Le Laos et le Vietnam également soupçonnés de blanchiment de macaques
Le Cambodge n’est plus le seul pays sous surveillance. Dans cette même enquête, Mongabay révélait également des incohérences majeures dans les statistiques officielles du Laos. Bien que le pays ait officiellement interdit certains prélèvements, des experts soupçonnent la poursuite d’activités illégales. Le Laos a ainsi revu brutalement à la hausse ses estimations de populations sauvages de macaques. Alors que les précédentes évaluations évoquaient seulement 300 à 500 individus dans la nature jusqu’en 2022, un rapport officiel transmis à la CITES en 2025 affirme désormais que plus de 30.000 macaques seraient présents dans le pays. Cette réévaluation spectaculaire suscite de fortes réserves parmi les spécialistes. Plusieurs observateurs craignent qu’elle serve à justifier la légalisation future de nouvelles captures.

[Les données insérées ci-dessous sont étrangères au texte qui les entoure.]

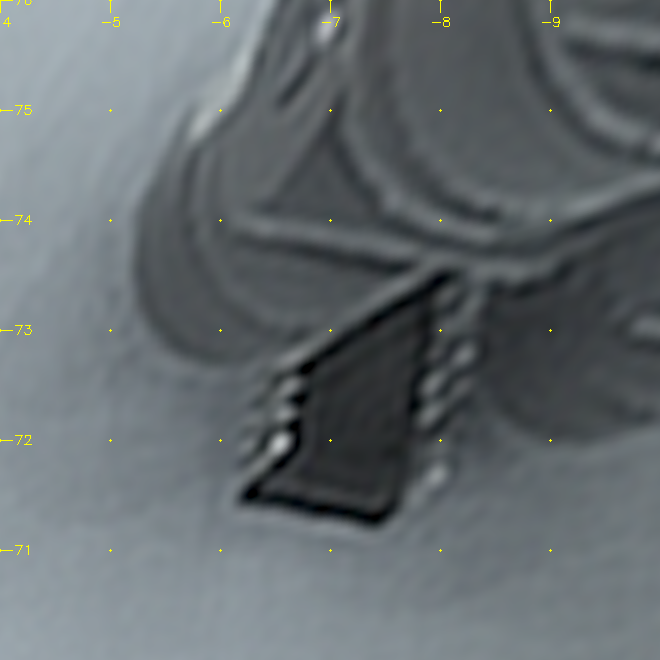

Le Vietnam fait également l’objet de soupçons croissants. Des rapports mentionnent l’apparition de nouvelles installations d’élevage sans documentation claire ni autorisation transparente. Selon les enquêteurs, ces structures pourraient servir à intégrer des animaux sauvages dans les filières légales d’exportation. Les inquiétudes portent aussi sur les risques sanitaires. Des ONG rappellent que le transport international de macaques capturés dans la nature peut favoriser la transmission de maladies zoonotiques. Certains scientifiques alertent également sur le fait que l’utilisation d’animaux sauvages peut fausser les résultats scientifiques des recherches biomédicales.
Une espèce de macaques désormais classée « en danger »
Le macaque à longue queue, ou Macaca fascicularis, est aujourd’hui considéré comme une espèce menacée d’extinction par l’UICN. L’organisation avait déjà reclassé l’espèce de « vulnérable » à « en danger » en 2022. En octobre 2025, l’UICN a confirmé le maintien de ce statut malgré les pressions exercées par certains groupes liés à l’industrie biomédicale. Les experts estiment que les populations mondiales ont chuté de 50 à 70 % au cours des trente dernières années.
Selon l’évaluation scientifique relayée par l’Animal Welfare Institute, les principales causes de ce déclin sont la destruction des habitats et surtout l’exploitation massive liée au commerce international. Les chercheurs rappellent que certaines populations ont déjà disparu localement dans plusieurs régions d’Asie du Sud-Est. Les prélèvements intensifs, le braconnage et les conflits avec les humains aggravent encore la situation.
L’espèce souffre également d’une image trompeuse. En Asie du Sud-Est, les macaques sont perçus comme abondants car visibles dans les villes touristiques ou les temples. Pourtant, cette concentration locale masque un effondrement progressif des populations sauvages dans de nombreuses zones forestières.